The Practical Impact
Down rounds affect founders, employees, and earlier investors differently. Founders face dilution — their ownership percentage drops more sharply than it would in a flat or up round. This is painful but usually preferable to the alternative, which is running out of capital.
Employee stock options often become underwater in down rounds. Options granted at higher strike prices are worth less or nothing if the new valuation drops below the strike price. This creates retention problems, as options that once motivated employees become meaningless. Some companies reset option pricing, but this creates complex tax and accounting implications.

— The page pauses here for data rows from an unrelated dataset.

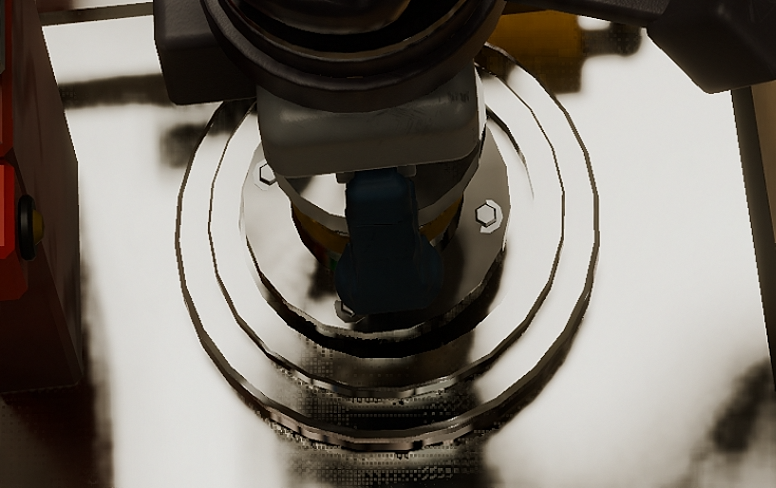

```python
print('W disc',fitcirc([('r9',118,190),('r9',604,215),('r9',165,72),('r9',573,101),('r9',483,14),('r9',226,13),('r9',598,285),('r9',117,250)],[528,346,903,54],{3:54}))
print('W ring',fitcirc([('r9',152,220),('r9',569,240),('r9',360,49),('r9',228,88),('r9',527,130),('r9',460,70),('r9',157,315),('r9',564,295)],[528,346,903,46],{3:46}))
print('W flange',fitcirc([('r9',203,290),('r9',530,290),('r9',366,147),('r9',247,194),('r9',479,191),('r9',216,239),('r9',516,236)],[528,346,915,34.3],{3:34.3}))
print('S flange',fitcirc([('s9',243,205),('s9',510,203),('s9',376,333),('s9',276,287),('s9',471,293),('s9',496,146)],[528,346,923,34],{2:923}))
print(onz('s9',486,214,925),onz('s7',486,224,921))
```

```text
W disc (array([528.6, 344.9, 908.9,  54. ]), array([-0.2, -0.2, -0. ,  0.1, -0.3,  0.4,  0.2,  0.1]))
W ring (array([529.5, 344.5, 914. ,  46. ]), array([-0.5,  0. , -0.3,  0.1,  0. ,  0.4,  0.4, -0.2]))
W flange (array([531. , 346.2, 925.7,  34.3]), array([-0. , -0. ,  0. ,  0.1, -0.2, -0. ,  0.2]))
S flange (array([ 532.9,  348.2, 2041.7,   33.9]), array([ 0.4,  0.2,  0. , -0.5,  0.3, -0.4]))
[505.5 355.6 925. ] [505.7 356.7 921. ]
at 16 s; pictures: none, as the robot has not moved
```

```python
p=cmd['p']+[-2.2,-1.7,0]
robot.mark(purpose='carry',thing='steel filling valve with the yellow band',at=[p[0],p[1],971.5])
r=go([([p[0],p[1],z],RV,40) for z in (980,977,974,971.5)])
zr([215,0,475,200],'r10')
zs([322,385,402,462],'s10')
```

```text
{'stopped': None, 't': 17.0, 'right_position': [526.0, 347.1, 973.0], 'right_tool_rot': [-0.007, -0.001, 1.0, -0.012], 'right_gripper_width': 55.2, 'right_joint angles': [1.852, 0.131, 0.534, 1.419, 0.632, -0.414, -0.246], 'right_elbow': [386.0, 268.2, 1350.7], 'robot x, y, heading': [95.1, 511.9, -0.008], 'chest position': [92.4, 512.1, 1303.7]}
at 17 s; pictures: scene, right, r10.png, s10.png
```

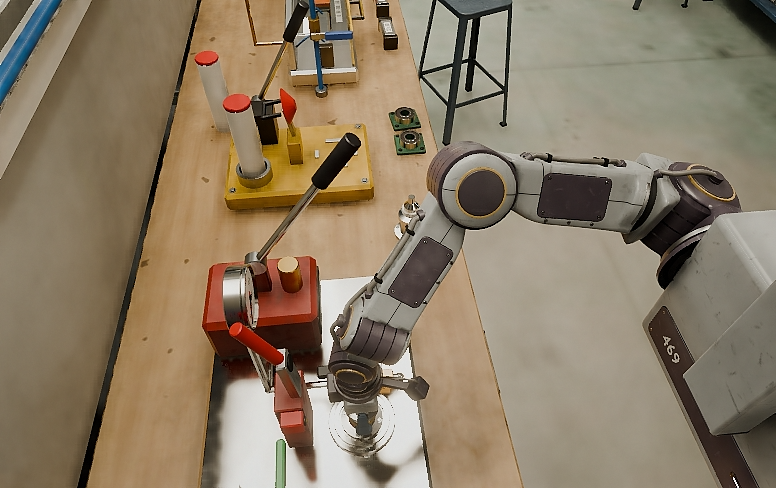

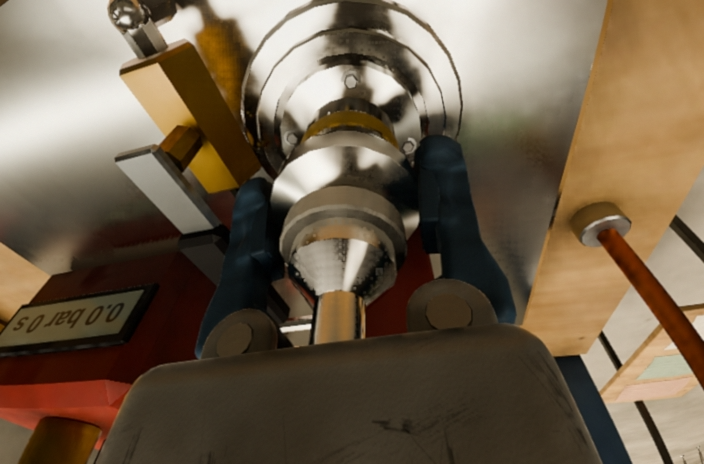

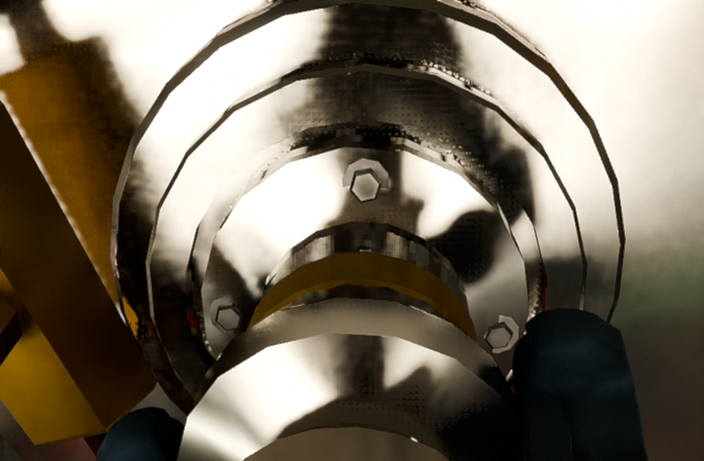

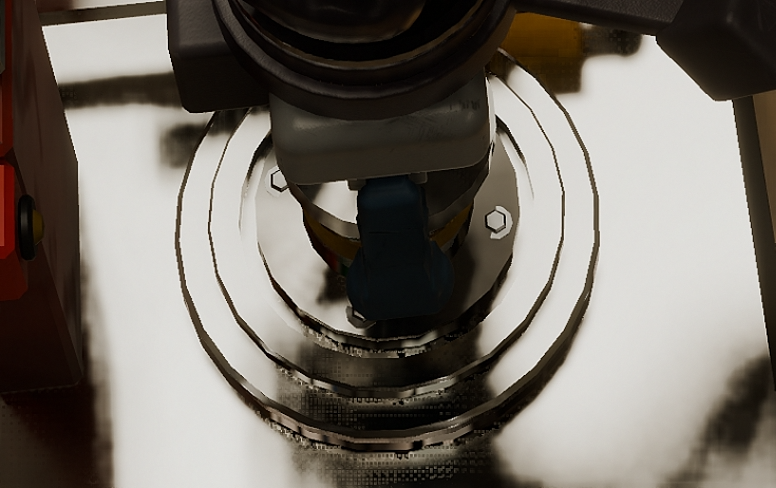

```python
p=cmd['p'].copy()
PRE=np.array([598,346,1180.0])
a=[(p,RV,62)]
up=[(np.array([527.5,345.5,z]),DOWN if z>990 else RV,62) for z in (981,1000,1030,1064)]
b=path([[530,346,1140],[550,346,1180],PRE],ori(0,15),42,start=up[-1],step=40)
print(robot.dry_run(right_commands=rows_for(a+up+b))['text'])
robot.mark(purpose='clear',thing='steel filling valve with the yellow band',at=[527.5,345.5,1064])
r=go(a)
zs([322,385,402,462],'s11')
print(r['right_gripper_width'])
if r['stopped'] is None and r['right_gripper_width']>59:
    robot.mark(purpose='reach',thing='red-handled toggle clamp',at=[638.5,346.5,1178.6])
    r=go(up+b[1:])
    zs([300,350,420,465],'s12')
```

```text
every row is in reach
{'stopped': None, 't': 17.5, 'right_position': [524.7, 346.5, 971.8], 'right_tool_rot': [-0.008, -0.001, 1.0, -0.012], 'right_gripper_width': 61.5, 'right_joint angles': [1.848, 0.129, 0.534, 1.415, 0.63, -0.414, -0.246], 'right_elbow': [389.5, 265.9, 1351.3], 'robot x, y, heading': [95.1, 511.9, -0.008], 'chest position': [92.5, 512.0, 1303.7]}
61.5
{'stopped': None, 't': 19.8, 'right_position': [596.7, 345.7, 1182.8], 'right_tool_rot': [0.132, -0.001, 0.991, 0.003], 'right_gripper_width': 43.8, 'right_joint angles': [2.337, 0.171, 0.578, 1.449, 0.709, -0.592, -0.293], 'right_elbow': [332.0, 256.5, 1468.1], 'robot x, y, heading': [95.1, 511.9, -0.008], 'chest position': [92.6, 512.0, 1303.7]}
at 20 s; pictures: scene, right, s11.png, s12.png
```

Earlier investors face mark-downs on their portfolio. Venture funds that reported book value based on the previous round’s valuation must adjust downward, which affects their reported performance and ability to raise subsequent funds. Some investors resist down rounds not because the pricing is wrong but because they don’t want the mark-down.
Negotiating a Down Round
Structure matters more in down rounds than up rounds. Anti-dilution protections, liquidation preferences, and board composition become contentious negotiation points.
Full ratchet anti-dilution protection — which adjusts earlier investors’ conversion prices to match the lower round — can be devastating for founders and employees. Weighted average anti-dilution is standard but even this creates meaningful dilution. Negotiating the specific formula and which shares are included in the calculation significantly affects the outcome.

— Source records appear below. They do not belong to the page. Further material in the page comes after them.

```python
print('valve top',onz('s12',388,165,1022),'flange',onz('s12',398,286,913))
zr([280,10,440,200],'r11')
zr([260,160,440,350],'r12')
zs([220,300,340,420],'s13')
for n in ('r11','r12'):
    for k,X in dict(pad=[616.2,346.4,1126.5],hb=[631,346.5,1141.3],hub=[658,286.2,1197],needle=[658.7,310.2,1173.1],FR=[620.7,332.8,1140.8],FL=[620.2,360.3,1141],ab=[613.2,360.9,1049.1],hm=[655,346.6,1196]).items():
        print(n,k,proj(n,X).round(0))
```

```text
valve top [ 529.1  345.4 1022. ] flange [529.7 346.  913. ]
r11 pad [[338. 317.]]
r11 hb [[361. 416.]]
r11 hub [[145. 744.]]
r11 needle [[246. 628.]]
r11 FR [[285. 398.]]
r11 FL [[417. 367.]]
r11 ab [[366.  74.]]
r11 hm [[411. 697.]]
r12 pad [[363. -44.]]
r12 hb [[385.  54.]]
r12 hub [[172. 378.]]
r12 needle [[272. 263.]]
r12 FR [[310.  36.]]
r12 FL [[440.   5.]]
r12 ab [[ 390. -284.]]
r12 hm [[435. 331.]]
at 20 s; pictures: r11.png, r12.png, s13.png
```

Liquidation preferences stack up across rounds. If each round includes a 1x liquidation preference, multiple rounds create significant preference stacks that reduce common shareholders’ (founders and employees) returns in moderate exit scenarios. In a down round, new investors sometimes negotiate participating preferred terms or higher preference multiples, further disadvantaging common shareholders.

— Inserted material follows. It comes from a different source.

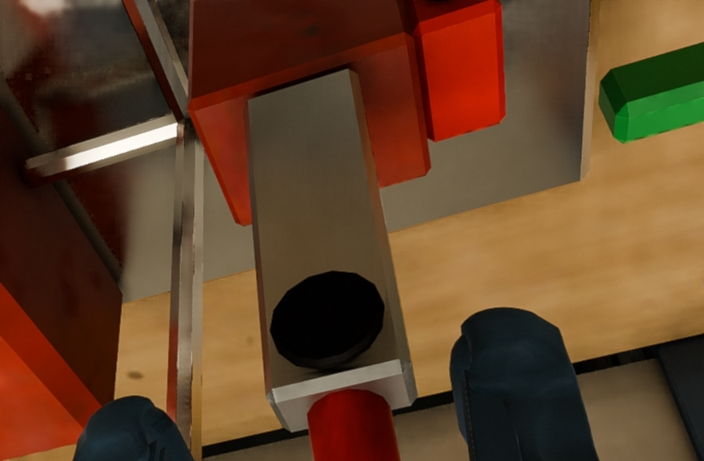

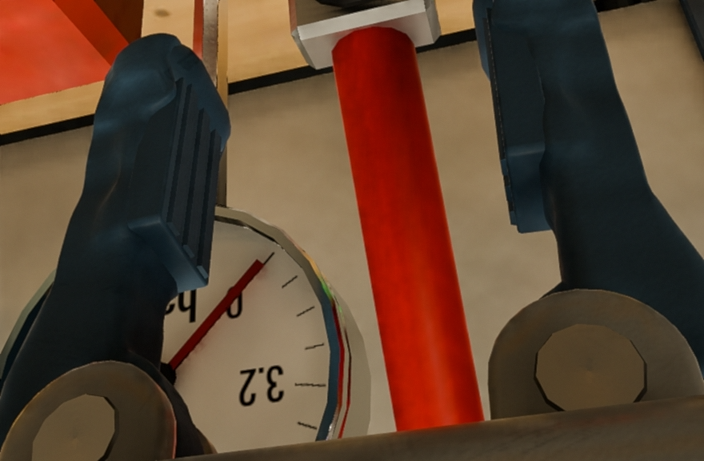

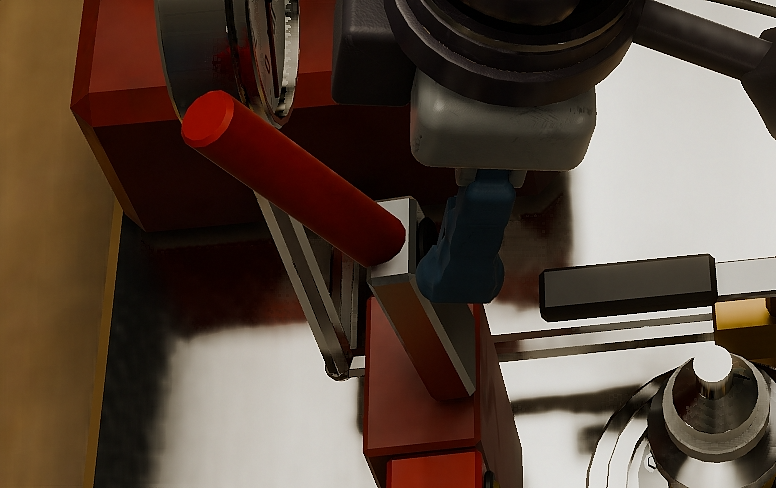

Some founders negotiate “pay to play” provisions requiring existing investors to participate in the down round proportionally to maintain their protective provisions. This ensures earlier investors share the pain rather than only new capital bearing the risk while earlier investors retain favourable terms.
Strategic Alternatives
Before accepting a down round, founders should evaluate alternatives. Bridge financing — short-term debt that converts in a future round — delays the valuation question. Revenue-based financing avoids equity dilution entirely but requires predictable revenue streams. Strategic partnerships might provide capital plus business value.
Extending runway through cost reduction is another option. If a company can reach profitability or significantly reduce burn rate, it may be able to avoid raising at an unfavourable valuation entirely. Some companies choose painful restructuring — reducing headcount, cutting programs, eliminating markets — to avoid dilutive financing.
The Positive Framing
Down rounds force discipline that up rounds don’t. Companies that navigate them successfully often emerge stronger. Inflated valuations create pressure to grow at any cost, driving unsustainable spending on customer acquisition, headcount, and market expansion. Realistic valuations allow companies to focus on building sustainable businesses.
Australian startups that accept down rounds, restructure appropriately, and demonstrate strong unit economics at realistic scale are better positioned for eventual exits than companies that maintained inflated valuations through financial engineering while burning cash unsustainably.
The normalization of down rounds is, counterintuitively, a healthy development. It means capital is being allocated based on performance rather than momentum, and that’s ultimately better for the ecosystem.